Put these differences together and there is a strong argument that says, though they share a good deal of musical ideas, these really are two different tunes, but it does ultimately depend on how much difference you require in order to separate them. It should also be said that once we allow how the tunes are developed in variations, then they increasingly part company, but our confused authorities were not taking variations into account, and they obviously saw enough similarities to cause their confusion.So it seems that Sinkler’s tune can be separated from Tail Toddle. But if that is so, what would have been a better title for it? As we have seen, we have two suggestions. Having looked at Gillie Callum, we can now turn to the that suggested by the Balcarres manuscript’s title.Cutty spoon and treeladle.
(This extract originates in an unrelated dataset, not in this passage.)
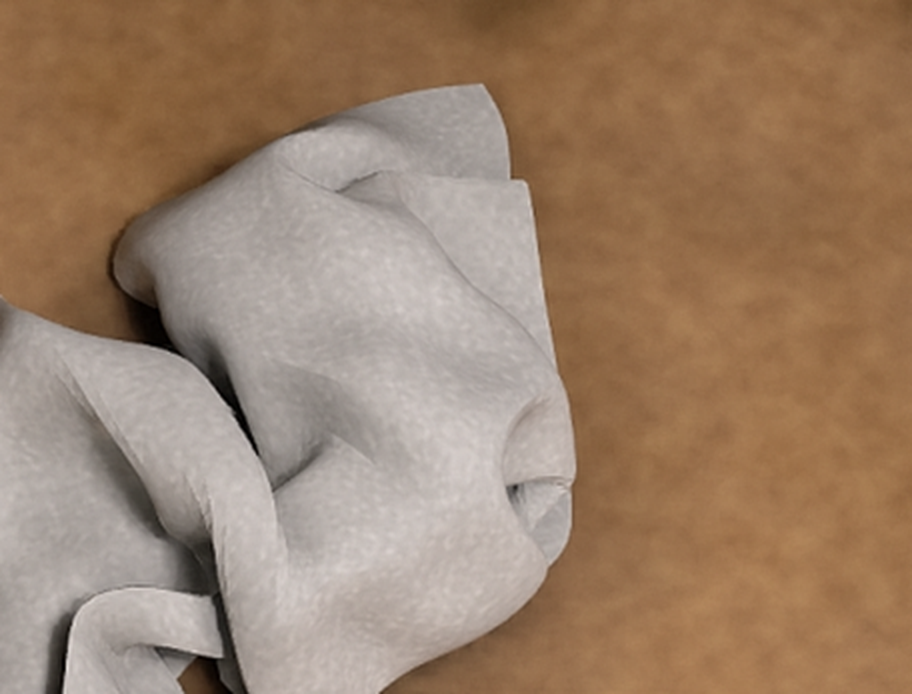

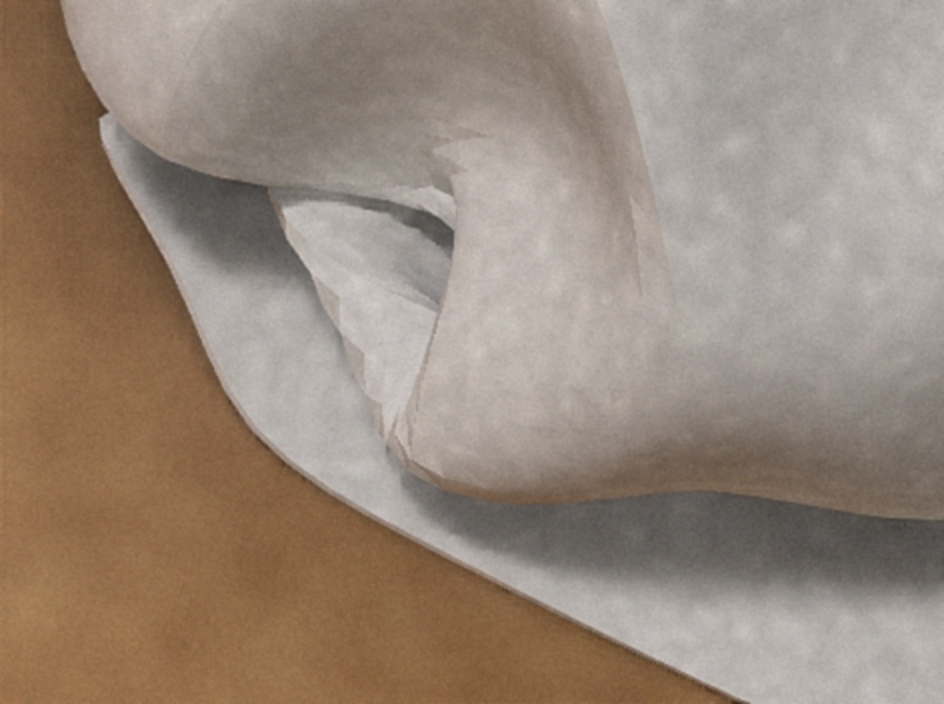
Sinkler’s tune, as we have observed, appears almost note for note in the Balcarres Lute Book with the title ‘Cutty spoon and treeladle’, which may be merely a mistaken title [it would not be the only one in the Balcarres MS]. As we shall see, one hundred and fifty years later, authorities were still adding this title to their confusion. So can we say whether Balcarres is right in this case, or is Sinkler’s tune really Gillie Callum? The answer, we might guess, all hangs on that final cadence.
What can we learn about the early days of a tune called ‘Cutty Spoon’, apart from the Balcarres version? At one point it looked as if the answer would be very little if anything; no earlier setting appeared to exist, until Matt Seattle recalled seeing the title in a remarkable little book called A Collection of original Scotch Tunes for the Violin. The Whole Pleasant and comical being full of Highland Humour, a copy of which is in the NLS. It was published in London in 1720 by John Young, instrument maker. It contains a number of intriguing tunes, some not found elsewhere, among which is one titled ‘Cutty spoon and Treen Ladle’.2 (Fig. 7)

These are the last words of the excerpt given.